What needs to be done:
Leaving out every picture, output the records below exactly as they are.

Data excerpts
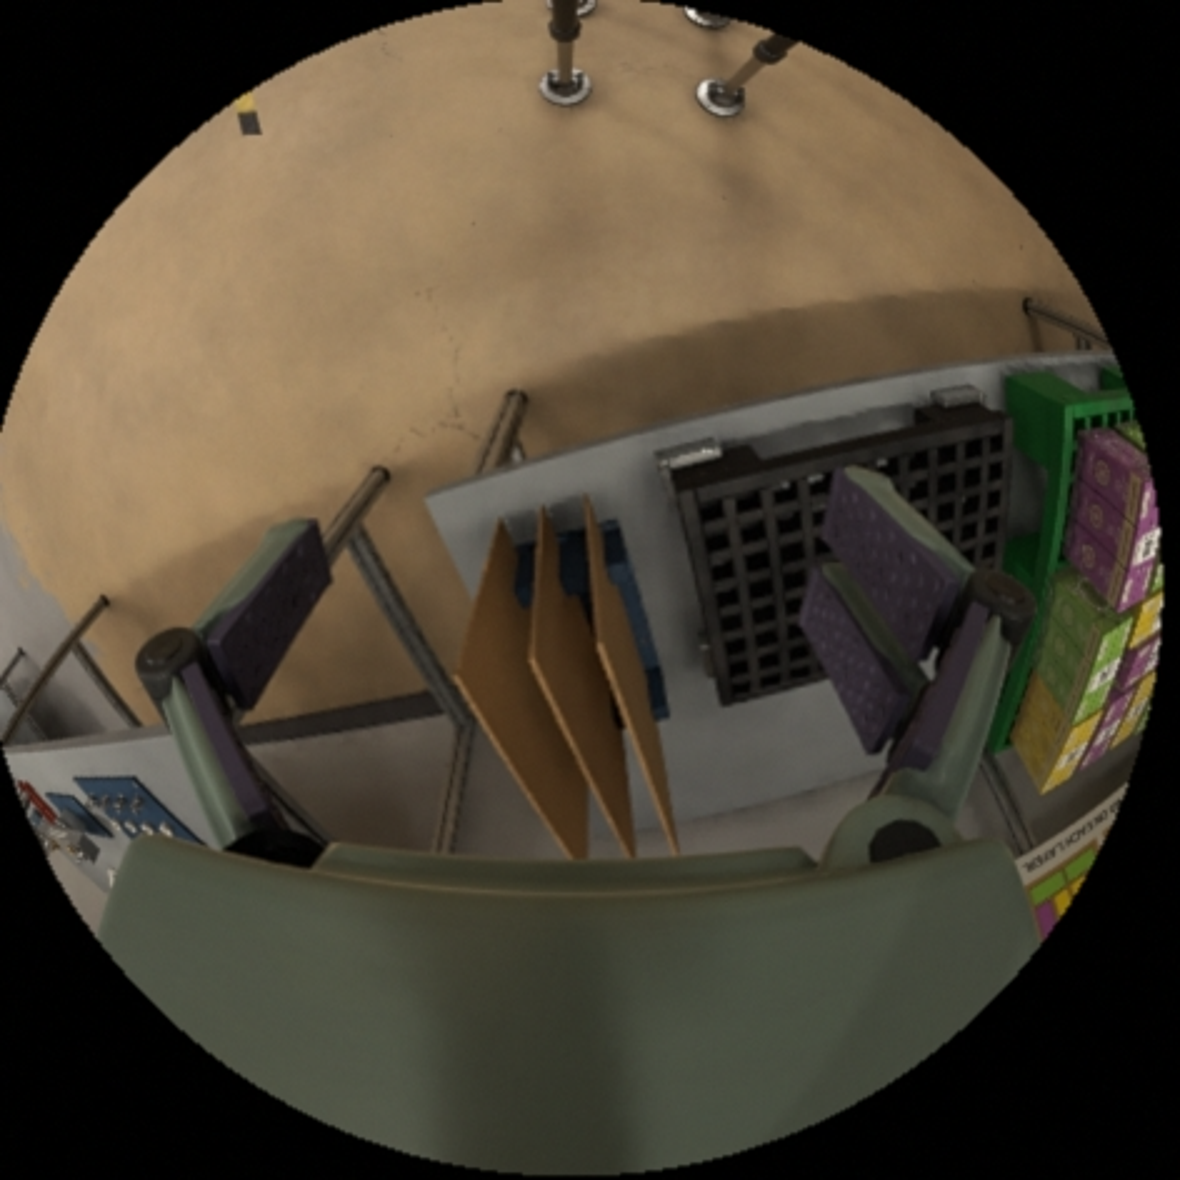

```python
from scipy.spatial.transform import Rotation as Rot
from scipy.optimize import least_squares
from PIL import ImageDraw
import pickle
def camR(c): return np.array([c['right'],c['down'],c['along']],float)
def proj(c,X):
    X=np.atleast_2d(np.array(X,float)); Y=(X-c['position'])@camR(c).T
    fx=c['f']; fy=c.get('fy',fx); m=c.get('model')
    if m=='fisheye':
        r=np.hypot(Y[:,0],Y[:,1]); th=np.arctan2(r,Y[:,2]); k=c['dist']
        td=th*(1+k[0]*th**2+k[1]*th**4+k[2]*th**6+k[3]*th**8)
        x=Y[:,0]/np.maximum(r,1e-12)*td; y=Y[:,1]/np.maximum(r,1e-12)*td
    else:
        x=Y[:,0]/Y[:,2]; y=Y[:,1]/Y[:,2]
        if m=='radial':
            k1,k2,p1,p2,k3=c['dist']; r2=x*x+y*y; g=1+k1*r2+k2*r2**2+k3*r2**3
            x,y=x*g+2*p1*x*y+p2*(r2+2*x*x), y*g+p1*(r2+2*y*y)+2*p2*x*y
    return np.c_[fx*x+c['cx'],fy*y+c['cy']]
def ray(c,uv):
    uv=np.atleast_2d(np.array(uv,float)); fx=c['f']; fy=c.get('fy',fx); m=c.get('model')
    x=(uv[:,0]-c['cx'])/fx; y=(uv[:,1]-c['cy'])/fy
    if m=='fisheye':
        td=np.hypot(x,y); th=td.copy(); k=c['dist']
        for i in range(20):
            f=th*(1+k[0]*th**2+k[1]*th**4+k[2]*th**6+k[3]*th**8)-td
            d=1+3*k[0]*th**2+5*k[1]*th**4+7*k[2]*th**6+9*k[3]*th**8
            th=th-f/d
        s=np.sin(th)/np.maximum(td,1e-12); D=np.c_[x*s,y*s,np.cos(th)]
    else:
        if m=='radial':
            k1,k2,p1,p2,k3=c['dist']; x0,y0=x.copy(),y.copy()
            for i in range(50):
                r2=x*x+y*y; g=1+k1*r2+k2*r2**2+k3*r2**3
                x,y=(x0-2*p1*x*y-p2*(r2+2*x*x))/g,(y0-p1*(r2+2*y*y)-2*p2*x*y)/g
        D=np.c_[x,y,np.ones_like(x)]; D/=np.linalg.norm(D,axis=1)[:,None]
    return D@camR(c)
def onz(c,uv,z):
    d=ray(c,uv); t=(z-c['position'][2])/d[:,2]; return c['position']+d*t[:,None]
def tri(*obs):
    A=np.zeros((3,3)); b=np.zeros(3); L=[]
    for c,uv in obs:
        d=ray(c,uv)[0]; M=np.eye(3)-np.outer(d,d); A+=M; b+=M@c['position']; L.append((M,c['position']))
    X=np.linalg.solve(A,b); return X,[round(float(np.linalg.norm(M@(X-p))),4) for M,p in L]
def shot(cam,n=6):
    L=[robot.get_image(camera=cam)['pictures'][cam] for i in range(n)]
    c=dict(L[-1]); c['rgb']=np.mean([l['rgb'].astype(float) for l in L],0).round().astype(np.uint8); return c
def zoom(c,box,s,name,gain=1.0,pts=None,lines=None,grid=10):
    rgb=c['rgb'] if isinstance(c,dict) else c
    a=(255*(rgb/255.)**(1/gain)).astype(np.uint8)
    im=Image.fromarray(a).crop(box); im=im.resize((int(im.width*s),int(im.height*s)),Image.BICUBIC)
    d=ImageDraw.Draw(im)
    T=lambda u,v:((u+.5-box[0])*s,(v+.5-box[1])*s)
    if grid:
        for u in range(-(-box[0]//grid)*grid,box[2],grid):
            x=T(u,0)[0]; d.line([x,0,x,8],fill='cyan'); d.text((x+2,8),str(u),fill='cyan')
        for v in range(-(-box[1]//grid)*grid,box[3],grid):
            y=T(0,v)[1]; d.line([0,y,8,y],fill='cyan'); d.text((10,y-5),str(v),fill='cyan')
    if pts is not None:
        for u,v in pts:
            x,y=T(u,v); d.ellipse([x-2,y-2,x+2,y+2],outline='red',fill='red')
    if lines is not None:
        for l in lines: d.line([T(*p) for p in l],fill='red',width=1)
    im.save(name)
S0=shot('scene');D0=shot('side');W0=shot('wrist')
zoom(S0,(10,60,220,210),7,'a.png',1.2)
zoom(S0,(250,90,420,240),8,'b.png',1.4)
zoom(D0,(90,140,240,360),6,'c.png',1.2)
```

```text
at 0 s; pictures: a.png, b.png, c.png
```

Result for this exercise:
```python
from scipy.spatial.transform import Rotation as Rot
from scipy.optimize import least_squares
from PIL import ImageDraw
import pickle
def camR(c): return np.array([c['right'],c['down'],c['along']],float)
def proj(c,X):
    X=np.atleast_2d(np.array(X,float)); Y=(X-c['position'])@camR(c).T
    fx=c['f']; fy=c.get('fy',fx); m=c.get('model')
    if m=='fisheye':
        r=np.hypot(Y[:,0],Y[:,1]); th=np.arctan2(r,Y[:,2]); k=c['dist']
        td=th*(1+k[0]*th**2+k[1]*th**4+k[2]*th**6+k[3]*th**8)
        x=Y[:,0]/np.maximum(r,1e-12)*td; y=Y[:,1]/np.maximum(r,1e-12)*td
    else:
        x=Y[:,0]/Y[:,2]; y=Y[:,1]/Y[:,2]
        if m=='radial':
            k1,k2,p1,p2,k3=c['dist']; r2=x*x+y*y; g=1+k1*r2+k2*r2**2+k3*r2**3
            x,y=x*g+2*p1*x*y+p2*(r2+2*x*x), y*g+p1*(r2+2*y*y)+2*p2*x*y
    return np.c_[fx*x+c['cx'],fy*y+c['cy']]
def ray(c,uv):
    uv=np.atleast_2d(np.array(uv,float)); fx=c['f']; fy=c.get('fy',fx); m=c.get('model')
    x=(uv[:,0]-c['cx'])/fx; y=(uv[:,1]-c['cy'])/fy
    if m=='fisheye':
        td=np.hypot(x,y); th=td.copy(); k=c['dist']
        for i in range(20):
            f=th*(1+k[0]*th**2+k[1]*th**4+k[2]*th**6+k[3]*th**8)-td
            d=1+3*k[0]*th**2+5*k[1]*th**4+7*k[2]*th**6+9*k[3]*th**8
            th=th-f/d
        s=np.sin(th)/np.maximum(td,1e-12); D=np.c_[x*s,y*s,np.cos(th)]
    else:
        if m=='radial':
            k1,k2,p1,p2,k3=c['dist']; x0,y0=x.copy(),y.copy()
            for i in range(50):
                r2=x*x+y*y; g=1+k1*r2+k2*r2**2+k3*r2**3
                x,y=(x0-2*p1*x*y-p2*(r2+2*x*x))/g,(y0-p1*(r2+2*y*y)-2*p2*x*y)/g
        D=np.c_[x,y,np.ones_like(x)]; D/=np.linalg.norm(D,axis=1)[:,None]
    return D@camR(c)
def onz(c,uv,z):
    d=ray(c,uv); t=(z-c['position'][2])/d[:,2]; return c['position']+d*t[:,None]
def tri(*obs):
    A=np.zeros((3,3)); b=np.zeros(3); L=[]
    for c,uv in obs:
        d=ray(c,uv)[0]; M=np.eye(3)-np.outer(d,d); A+=M; b+=M@c['position']; L.append((M,c['position']))
    X=np.linalg.solve(A,b); return X,[round(float(np.linalg.norm(M@(X-p))),4) for M,p in L]
def shot(cam,n=6):
    L=[robot.get_image(camera=cam)['pictures'][cam] for i in range(n)]
    c=dict(L[-1]); c['rgb']=np.mean([l['rgb'].astype(float) for l in L],0).round().astype(np.uint8); return c
def zoom(c,box,s,name,gain=1.0,pts=None,lines=None,grid=10):
    rgb=c['rgb'] if isinstance(c,dict) else c
    a=(255*(rgb/255.)**(1/gain)).astype(np.uint8)
    im=Image.fromarray(a).crop(box); im=im.resize((int(im.width*s),int(im.height*s)),Image.BICUBIC)
    d=ImageDraw.Draw(im)
    T=lambda u,v:((u+.5-box[0])*s,(v+.5-box[1])*s)
    if grid:
        for u in range(-(-box[0]//grid)*grid,box[2],grid):
            x=T(u,0)[0]; d.line([x,0,x,8],fill='cyan'); d.text((x+2,8),str(u),fill='cyan')
        for v in range(-(-box[1]//grid)*grid,box[3],grid):
            y=T(0,v)[1]; d.line([0,y,8,y],fill='cyan'); d.text((10,y-5),str(v),fill='cyan')
    if pts is not None:
        for u,v in pts:
            x,y=T(u,v); d.ellipse([x-2,y-2,x+2,y+2],outline='red',fill='red')
    if lines is not None:
        for l in lines: d.line([T(*p) for p in l],fill='red',width=1)
    im.save(name)
S0=shot('scene');D0=shot('side');W0=shot('wrist')
zoom(S0,(10,60,220,210),7,'a.png',1.2)
zoom(S0,(250,90,420,240),8,'b.png',1.4)
zoom(D0,(90,140,240,360),6,'c.png',1.2)
```

```text
at 0 s; pictures: a.png, b.png, c.png
```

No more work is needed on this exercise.